10 de Julio. – Sabed, ¡oh generaciones venideras!, que los sublevados, ni victoriosos ni vencidos en Vicálvaro, tomaron el camino de Aranjuez. Tratan de despertar a su paso a la Nación dormida. Diríase que la Nación abre los ojos, se despereza, vuélvese del otro lado y recobra la plácida quietud del sueño. En Madrid, el Gobierno echa furibundas roncas subido a la Gaceta, y continúa alimentándose con niños crudos, que le dan malas digestiones. A los sublevados da el nombre de traidores y otros no menos infamantes, y en sendos decretos exonera y pone en la picota a Dulce, O’Donnell, Messina, Ros de Olano, y a los ilusos que van con ellos… Noto en el pueblo de Madrid cierta depresión de la fiebre revolucionaria. En los cafés sigue la gente despotricando contra Sartorius, y denominando simplemente ladrones, turba de lacayos y rufianes, a los personajes más empingorotados de la situación. Todo esto ha venido a representárseme como vocinglería de gitanos. La flojedad del acto militar que lleva el nombre de Vicálvaro ha producido el enfriamiento de la temperatura política.

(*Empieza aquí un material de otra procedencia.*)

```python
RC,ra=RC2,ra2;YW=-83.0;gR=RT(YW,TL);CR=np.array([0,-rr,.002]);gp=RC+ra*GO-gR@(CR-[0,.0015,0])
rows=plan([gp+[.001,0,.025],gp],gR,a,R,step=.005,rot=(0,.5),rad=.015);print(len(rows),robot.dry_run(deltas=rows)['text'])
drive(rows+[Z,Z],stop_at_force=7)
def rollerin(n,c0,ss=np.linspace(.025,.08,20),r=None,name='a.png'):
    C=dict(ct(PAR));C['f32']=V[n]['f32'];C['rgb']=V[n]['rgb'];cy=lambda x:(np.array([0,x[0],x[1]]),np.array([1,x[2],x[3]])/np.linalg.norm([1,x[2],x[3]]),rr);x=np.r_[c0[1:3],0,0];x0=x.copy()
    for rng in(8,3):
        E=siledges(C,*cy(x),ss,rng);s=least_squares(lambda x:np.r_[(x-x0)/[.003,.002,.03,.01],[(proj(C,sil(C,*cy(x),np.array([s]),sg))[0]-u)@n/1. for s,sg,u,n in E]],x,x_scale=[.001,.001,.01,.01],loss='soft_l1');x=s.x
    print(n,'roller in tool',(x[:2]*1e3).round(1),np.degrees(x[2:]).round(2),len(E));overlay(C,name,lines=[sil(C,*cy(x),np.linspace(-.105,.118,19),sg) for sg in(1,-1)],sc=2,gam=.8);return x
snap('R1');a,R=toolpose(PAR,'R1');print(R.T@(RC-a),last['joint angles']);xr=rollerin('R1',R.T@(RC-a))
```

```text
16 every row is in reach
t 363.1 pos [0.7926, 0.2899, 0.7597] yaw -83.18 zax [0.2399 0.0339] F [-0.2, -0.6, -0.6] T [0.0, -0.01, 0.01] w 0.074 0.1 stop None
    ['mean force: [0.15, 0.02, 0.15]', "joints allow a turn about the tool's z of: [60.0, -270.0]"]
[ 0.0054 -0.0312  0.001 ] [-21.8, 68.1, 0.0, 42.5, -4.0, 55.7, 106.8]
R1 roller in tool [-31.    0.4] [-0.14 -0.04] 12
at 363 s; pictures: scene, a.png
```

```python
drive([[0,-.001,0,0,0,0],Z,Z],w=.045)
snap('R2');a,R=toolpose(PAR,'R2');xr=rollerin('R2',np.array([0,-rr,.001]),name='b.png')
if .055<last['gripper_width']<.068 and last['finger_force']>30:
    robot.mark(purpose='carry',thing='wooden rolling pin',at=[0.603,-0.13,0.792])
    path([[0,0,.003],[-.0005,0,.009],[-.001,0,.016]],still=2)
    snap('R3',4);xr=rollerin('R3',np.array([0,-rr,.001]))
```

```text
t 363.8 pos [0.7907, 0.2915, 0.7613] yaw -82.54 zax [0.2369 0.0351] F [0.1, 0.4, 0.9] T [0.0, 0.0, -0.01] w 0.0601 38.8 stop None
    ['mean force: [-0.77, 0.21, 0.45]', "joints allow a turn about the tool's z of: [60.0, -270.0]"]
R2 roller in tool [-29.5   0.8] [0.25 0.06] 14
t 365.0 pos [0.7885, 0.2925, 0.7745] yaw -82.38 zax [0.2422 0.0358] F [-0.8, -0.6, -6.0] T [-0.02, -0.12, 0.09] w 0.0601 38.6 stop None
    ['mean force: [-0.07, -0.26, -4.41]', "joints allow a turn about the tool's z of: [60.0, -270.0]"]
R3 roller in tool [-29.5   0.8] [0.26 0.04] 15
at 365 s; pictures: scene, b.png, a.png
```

Las revoluciones, como las tiranías, acaban en ociosas algaradas cuando no son robustecidas por la fuerza.

Más importancia que estas manifestaciones de la vida pública tenía en mi ánimo lo que a contar voy, con permiso de la señora Posteridad. Pues sepan que compré al hojalatero un violín excelente para estudio, y que el pobre chico no halló mejor manera de mostrarme su gratitud que ofrecerse a darnos en casa cuantos conciertos quisiéramos oír. A mi mujer le encantaba la música, y le hacía gracia el fervoroso entusiasmo con que Rodrigo tocaba en nuestra presencia. Afectado yo de tristezas grises, me sentía en situación semejante a la de Felipe V, buscando su consuelo en el arte de Farinelli. Para distraerme con más eficacia, el buen chico estudiaba cada noche nuevas piezas, y de esta variedad resultaba para Ignacia y para mí mayor deleite. Tanto ha llegado a interesarnos este incipiente artista, que hemos decidido ponerle un buen maestro, el mejor que hoy tenemos en Madrid. Bajo la férula del anciano don Juan Díez, adquirirá seguramente la perfección de estilo que ha de ser el mejor adorno de sus prodigiosas facultades… «Y a todas éstas, ni por el hojalatero violinista, ni por otro conducto, nos llegan noticias de Mita y Ley. ¿Cómo no escribe la salvaje? ¿Será menester que salgamos por segunda vez en su busca? A repetir la suerte me inclino yo; pero mi mujer no me deja: quiere retenerme; confía en que el reposo y las emociones dulces han de serme más provechosas que el traqueteo de un viaje y las caminatas en pos de lo desconocido.

 

15 de Julio. – Despierto una mañana con la idea de que… Vamos, creo haber descubierto el verdadero sentido y fundamento de estas mis nuevas murrias, parecidas, si no iguales, a las de antaño. Fue muy consoladora para mí la convicción de que mi dolencia no es más que Ansia de belleza. Parece que no, y ello es que todo enfermo siente algo parecido al alivio cuando escucha de boca de su médico el nombre del dolor o molestia que sufre. En las alteraciones nerviosas principalmente, cualquier denominación técnica suele hacer veces de calmante. ¡Ansia de belleza, que por el reverso es el desdén y hastío de las vulgares cosas que me rodean! Anhelo lo grande y hermoso, la poesía de los hechos humanos, así del orden privado como del público. El recuerdo de una batalla de aficionados en campo casero, me lleva al ardiente afán de presenciar un Austerlitz, o algo semejante; y para que se me quite el mal gusto de boca que me dejan estas peleas por un puñado de garbanzos, miro hacia las ambiciones de un César, de un Cromwell, de un Bonaparte.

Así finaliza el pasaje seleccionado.